My fingers– Or rather, claws digging into his flesh in an iron-grip, even as he yelped and shouted in pain, I refused to let up. A little bit harder, just a little and his jaws would be in pieces. A-Train tried to speak, to defend himself, but all his attempt resulted in was a harsh slap over his immaculate haircut. The more innocent he appeared, the angrier I got until Homelander put his hand on my shoulder. “That’s enough, Goetia.”

My eyes blazed with righteous wrath as I replied testily. “You’re going to protect this murderer?!”

“What the fuck are you on about, asshole?!” A-Train grunted, blitzing near Queen Maeve and hiding behind the redheaded woman. My gaze shot sharply towards the Speedster, fangs lengthening in my mouth as I let out what could only be described as a guttural growl. “You killed a girl yesterday, blasted her to fucking pieces and you still have the nerve to ask me that?! Does the name Robin Ward mean anything to you? Or have you forgotten that too?!

“That- That’s- She suddenly jumped in my way, I couldn’t–“ Chains of Worthlessness came shooting at his legs, causing the molecules to dissipate as A-Train let out a wretched scream. “Save your bullshit, you cocky little cunt. Madelyn told me everything, including how you’re refusing to attend her funeral…”

With a flick of my fingers, A-Train was dragged before me. Obviously, the man didn’t simply wait there like a sitting-duck, his hands desperately scrambling to grab at the remains of the once beautifully-crafted table. Sadly, all that did was leave further marks and a long, long scratch on the otherwise flawless marble-floor. In this time, Noir had gotten behind me with a thin wire in hands, presumably to take me down.

His attempt was stopped the instance he got into range and I glanced back, baleful yellow eyes tinted with orange looking past even the helmet he kept on at all times. “Don’t try it, it will not end well for you Noir.”

Unexpectedly, he conceded, throwing his hands up in surrender. Only now did I take the time to observe the rest of the Seven. Maeve seemed like she was witnessing a particularly interesting show, Deep looked confused and freaked out. Translucent, the creepy bastard he was, seemed… Aroused, even as he shot popcorns into his mouth. Lamplighter appeared completely indifferent at everything going on around him, but by the look of his torch-staff, he was prepared to fight for his life.

Lastly, Homelander. His lips were pressed into a thin line, I didn’t need telepathy to know he was angry that his authority was being challenged, which was why his grip on my shoulder tightened, pushing me hard enough that the tiles beneath my feet cracked. It was quite painful, I must admit. But, it wasn’t anything I hadn’t experienced before. Cryptids Hunters like myself had always been at a disadvantage physically compared to our foes.

I had been thrown, stomped on, stabbed and clawed so many times I could barely keep count, a little bruise would not hurt me, and I wasn’t about to stand down. Not simply because doing so would undermine my might and authority as an associated Supe of Vought, plus the new consultant of the Seven, but because my Pride wouldn’t allow it.
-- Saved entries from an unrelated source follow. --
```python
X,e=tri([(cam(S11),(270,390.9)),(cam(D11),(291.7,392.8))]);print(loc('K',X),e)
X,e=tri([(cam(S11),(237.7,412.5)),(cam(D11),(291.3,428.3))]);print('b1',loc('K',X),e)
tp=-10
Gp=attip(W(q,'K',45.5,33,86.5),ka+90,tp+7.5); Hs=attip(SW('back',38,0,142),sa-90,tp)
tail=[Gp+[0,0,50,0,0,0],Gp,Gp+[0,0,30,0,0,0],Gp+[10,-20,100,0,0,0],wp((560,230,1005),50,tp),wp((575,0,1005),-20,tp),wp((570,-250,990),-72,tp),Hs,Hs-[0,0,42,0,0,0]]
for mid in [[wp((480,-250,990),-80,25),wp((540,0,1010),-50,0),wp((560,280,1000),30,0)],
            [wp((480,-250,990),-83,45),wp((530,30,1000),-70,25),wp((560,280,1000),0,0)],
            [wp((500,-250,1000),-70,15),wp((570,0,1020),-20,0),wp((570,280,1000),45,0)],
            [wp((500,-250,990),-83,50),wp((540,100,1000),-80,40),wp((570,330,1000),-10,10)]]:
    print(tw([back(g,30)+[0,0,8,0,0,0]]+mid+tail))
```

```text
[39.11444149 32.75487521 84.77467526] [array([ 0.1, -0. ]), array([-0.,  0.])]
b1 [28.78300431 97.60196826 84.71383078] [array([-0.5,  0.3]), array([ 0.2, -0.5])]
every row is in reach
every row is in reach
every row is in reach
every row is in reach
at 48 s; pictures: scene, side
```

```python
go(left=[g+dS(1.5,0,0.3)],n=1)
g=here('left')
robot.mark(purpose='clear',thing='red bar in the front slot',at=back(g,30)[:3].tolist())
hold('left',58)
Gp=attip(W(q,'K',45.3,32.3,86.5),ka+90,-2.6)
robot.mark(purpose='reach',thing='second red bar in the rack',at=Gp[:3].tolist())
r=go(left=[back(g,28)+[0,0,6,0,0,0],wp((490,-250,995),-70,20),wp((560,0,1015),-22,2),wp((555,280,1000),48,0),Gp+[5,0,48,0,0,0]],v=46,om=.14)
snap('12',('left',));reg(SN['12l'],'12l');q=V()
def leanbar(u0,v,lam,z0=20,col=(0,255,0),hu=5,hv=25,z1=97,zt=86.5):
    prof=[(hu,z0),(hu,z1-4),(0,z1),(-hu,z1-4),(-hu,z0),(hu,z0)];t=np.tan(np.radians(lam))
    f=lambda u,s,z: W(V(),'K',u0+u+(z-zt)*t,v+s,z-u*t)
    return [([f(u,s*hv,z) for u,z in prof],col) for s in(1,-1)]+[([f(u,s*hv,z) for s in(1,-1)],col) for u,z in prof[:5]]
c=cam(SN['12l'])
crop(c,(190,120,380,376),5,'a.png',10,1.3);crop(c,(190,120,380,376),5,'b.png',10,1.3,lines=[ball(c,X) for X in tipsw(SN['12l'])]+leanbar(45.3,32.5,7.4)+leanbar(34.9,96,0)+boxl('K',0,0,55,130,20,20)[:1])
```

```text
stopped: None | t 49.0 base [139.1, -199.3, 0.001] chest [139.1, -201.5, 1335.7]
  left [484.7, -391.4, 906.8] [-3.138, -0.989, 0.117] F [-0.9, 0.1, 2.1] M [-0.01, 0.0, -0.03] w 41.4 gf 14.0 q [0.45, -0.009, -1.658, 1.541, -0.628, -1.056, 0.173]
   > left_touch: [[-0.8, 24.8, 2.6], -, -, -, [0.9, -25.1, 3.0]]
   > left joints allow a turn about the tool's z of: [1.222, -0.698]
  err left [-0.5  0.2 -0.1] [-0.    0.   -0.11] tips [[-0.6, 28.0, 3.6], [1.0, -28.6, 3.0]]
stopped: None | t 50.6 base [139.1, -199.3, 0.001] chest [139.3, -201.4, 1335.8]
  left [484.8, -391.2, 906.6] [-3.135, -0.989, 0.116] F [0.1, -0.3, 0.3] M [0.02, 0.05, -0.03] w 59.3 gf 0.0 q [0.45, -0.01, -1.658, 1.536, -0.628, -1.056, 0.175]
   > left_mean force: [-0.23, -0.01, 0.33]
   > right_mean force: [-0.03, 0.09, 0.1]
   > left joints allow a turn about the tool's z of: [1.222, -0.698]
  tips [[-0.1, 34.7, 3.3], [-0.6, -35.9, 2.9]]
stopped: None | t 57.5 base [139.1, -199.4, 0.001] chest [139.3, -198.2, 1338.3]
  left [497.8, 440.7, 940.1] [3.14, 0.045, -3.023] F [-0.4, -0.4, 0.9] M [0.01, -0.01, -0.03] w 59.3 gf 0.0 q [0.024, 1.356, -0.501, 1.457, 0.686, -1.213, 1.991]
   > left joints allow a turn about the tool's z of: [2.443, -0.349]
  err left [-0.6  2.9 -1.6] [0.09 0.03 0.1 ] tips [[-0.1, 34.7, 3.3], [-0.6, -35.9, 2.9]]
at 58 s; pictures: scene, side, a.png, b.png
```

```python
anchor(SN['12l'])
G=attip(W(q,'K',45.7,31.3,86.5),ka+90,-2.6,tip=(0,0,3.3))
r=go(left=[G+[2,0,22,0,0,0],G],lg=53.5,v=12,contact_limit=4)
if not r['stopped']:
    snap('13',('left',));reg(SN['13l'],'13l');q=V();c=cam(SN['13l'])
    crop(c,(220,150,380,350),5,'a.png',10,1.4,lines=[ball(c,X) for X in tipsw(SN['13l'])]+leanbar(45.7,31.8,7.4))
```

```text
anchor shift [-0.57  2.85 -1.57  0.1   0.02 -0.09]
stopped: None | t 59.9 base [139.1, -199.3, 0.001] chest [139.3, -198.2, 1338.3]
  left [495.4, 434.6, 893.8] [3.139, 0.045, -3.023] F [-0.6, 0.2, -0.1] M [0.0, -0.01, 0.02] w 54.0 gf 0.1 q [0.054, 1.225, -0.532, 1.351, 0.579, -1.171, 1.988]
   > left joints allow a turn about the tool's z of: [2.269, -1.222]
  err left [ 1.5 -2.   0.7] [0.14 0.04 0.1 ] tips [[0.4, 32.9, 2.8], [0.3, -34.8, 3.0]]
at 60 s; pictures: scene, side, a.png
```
Even now, I could hear his voice, his shouts echoing in my brain wrathfully, telling me to teach the blonde a lesson.

I forcefully shoved him at the back of my mind, focusing on A-Train instead. I grabbed the Speedster by the leg, my digits tightening on the spot where the atoms that made up his skin had disappeared due to Worthlessness and yanked him up. He was offered naught but a brief moment of solace, before plummeting to the floor like a sad sack of potatoes, cracking and shattering the marble-tiles into millions of pieces. “Arrgghhh! F- Fuck…! W- W- Why?”

I flung off Homelander’s hand, taking slow, nerve-racking steps towards the coughing and spitting Speedster. He couldn’t even muster the strength to scamper away, so I leaned forward, grabbing A-Train by the head and whispered in his ear. “You’re going to attend Robin Ward’s funeral, you’re going to apologize to her family and friends on your fucking knees if you have to, and you’re going to mean it… Have I made myself clear?”

A-Train hurriedly nodded, but I wanted to hear him say it. “I’m asking you a question, Reginald.”

“Y- Yes!” I finally released the Speedster, letting him fall lifelessly on the wrecked floor. He curled into a fetal position, hands clutching his injured legs as he cried. “It has come to my attention that with the exception of Noir and Maeve, you all lack discipline, training and from the data Madelyn has compiled for me, you cause more damages than you prevent, cause more accidental deaths than the criminals and terrorists you’re arresting…”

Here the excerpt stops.